Juan bautiza, Jesús se
acerca. Él mismo viene a santificar a aquel por quien es bautizado. Viene a
sumergir en las aguas al viejo Adán, y por esto y antes que esto, consagra las
aguas del Jordán. Él que es Espíritu y carne quiere perfeccionar al hombre por el
agua y el Espíritu (Jn 3,4).
Juan Bautista rehúsa
bautizar a Jesús y éste insiste. “Soy yo quien tengo que ser bautizado por ti”

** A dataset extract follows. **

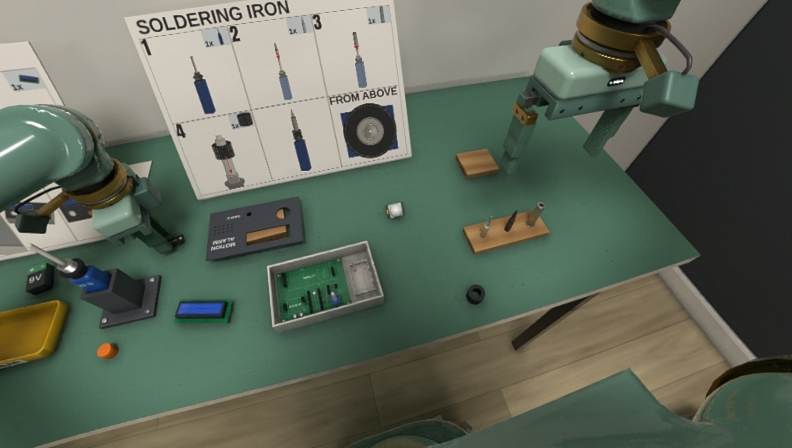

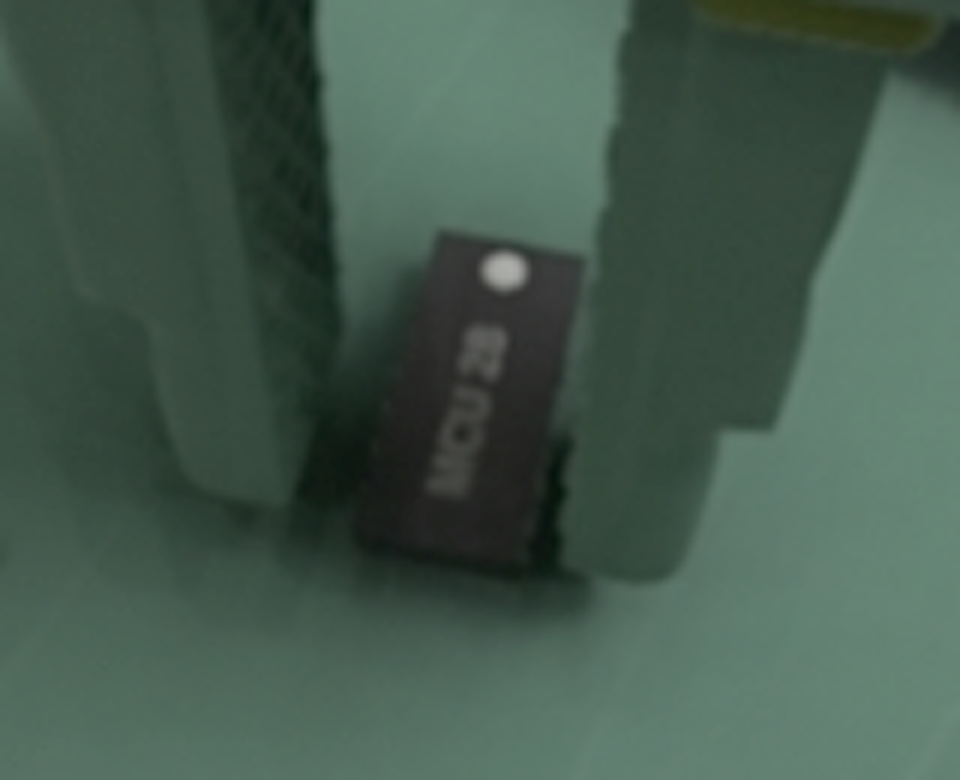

dice la lámpara al sol (Jn 5,35), el amigo al Esposo (Jn 3,29), el más grande
entre los nacidos de mujer al Primogénito de toda la creación. (Mt 11,11; Col
1,15). El que había saltado en el seno de su madre dice al que había sido
adorado en el seno de su madre, el precursor dice al que acaba de manifestarse
y que se manifestará al final de los tiempos: "soy yo quien necesito ser
bautizado por ti". Podría añadir: "dando mi vida por ti"; en
efecto, sabía que recibiría el bautismo del martirio…
Jesús sube de las aguas
llevando consigo en esta subida al universo entero. Ve los cielos abiertos,
estos cielos que en otro tiempo Adán cerró para él y los suyos, este paraíso
que estaba como borrado por la espada de fuego. (Gn 3,24) El Espíritu da
testimonio de la divinidad de Cristo. Y una voz se oye desde el cielo, ya que
viene del cielo aquel del que da testimonio la voz. Y aparece una paloma ante
los ojos de carne para honrar nuestra carne divinizada.
Lectura del
santo evangelio según san Mateo (3,13-17):
En aquel tiempo, fue Jesús de Galilea al Jordán y se presentó a Juan para que
lo bautizara. Pero Juan intentaba disuadirlo, diciéndole: «Soy yo el que
necesito que tú me bautices, ¿y tú acudes a mí?»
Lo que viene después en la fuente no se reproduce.